Ужас, хаос, слезы, сумасшедший смех. Совсем рядом с нами разразился
плачем младенец на руках у молодой женщины. Мать как могла, пыталась
успокоить ребенка, прижимала его к себе, что-то тихо говорила, но ее
слова утопали во всеобщем шуме. Наконец она, сама не выдержав
напряжения, разрыдалась и сползла по стене на холодный гранитный пол. Ребенок
заплакал еще громче, когда руки матери расслабились и уронили его на
колени. Я медленно подошел к женщине. Младенец протягивал к матери
маленькие ручки и заливался в плаче, а она уже не отвечала на его зов. - Катя, - я бросил быстрый нерешительный взгляд на девушку, - Катя, она, кажется… -
Люди! – перед тем, как закричать, Катерина склонилась над незнакомой
женщиной и подхватила на руки ребенка. Девочку, как мы узнали потом, -
Есть здесь врач?! - Умерла. Сердце не выдержало потрясения, - молодой
парень назвавшийся Сергеем, студент медицинского факультета, теперь уже
бывший, посмотрел на нас с Катей, которая все еще держала младенца на
руках, - ребенок ее? – он кивнул на мертвую женщину.
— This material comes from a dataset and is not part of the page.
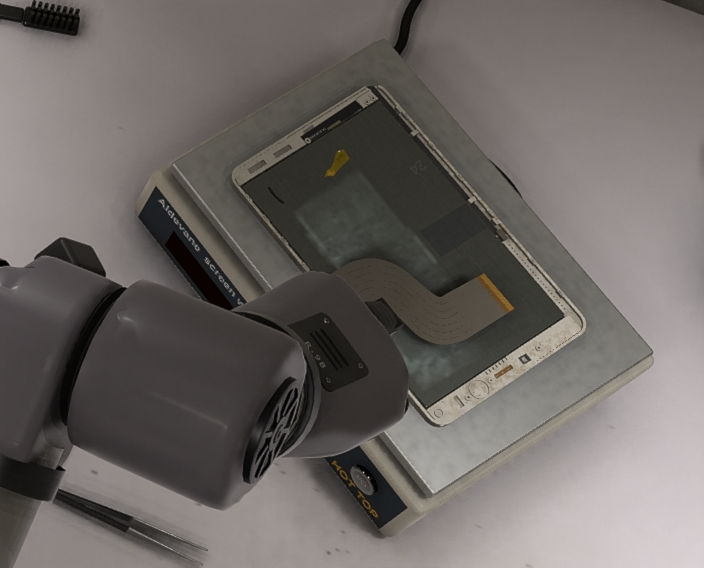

К этому времени
паника у людей немного ослабла и они стали решать, что делать дальше. - Да, - кивнула Катя, - теперь будет наш. -
А как вы собираетесь кормить его? – серьезно спросил парень и, не
дожидаясь ответа, ушел. Катерина с отчаянием взглянула мне в глаза, но
чем я мог сейчас ей помочь? Помочь смог все тот же Сергей, приведший с
собой Клаву, тридцатилетнюю женщину, которая оказалась в метро с мужем и
маленьким сыном на грудном кормлении. - … звичайно, а як же я
дитинку залишу. Біднесенька! – Клава взяла девочку на руки, рядом с ней
оказался и муж с сыном. Он улыбался. - Ми так з тобою мріяли про
дочку. Ось яка біда повинна була статися для цього, - оказывается Клава
после первых родов стала бесплодной и появление в ее жизни этой девочки
помогало ей сейчас выдержать удар судьбы. Кто знает, кого из близких она
потеряла. - Олена, - Клава уже дала девочке имя и теперь осыпала новообретенную дочь поцелуями, - я вигодую тебе, дівчинко… Начались первые дни новой эры Земли.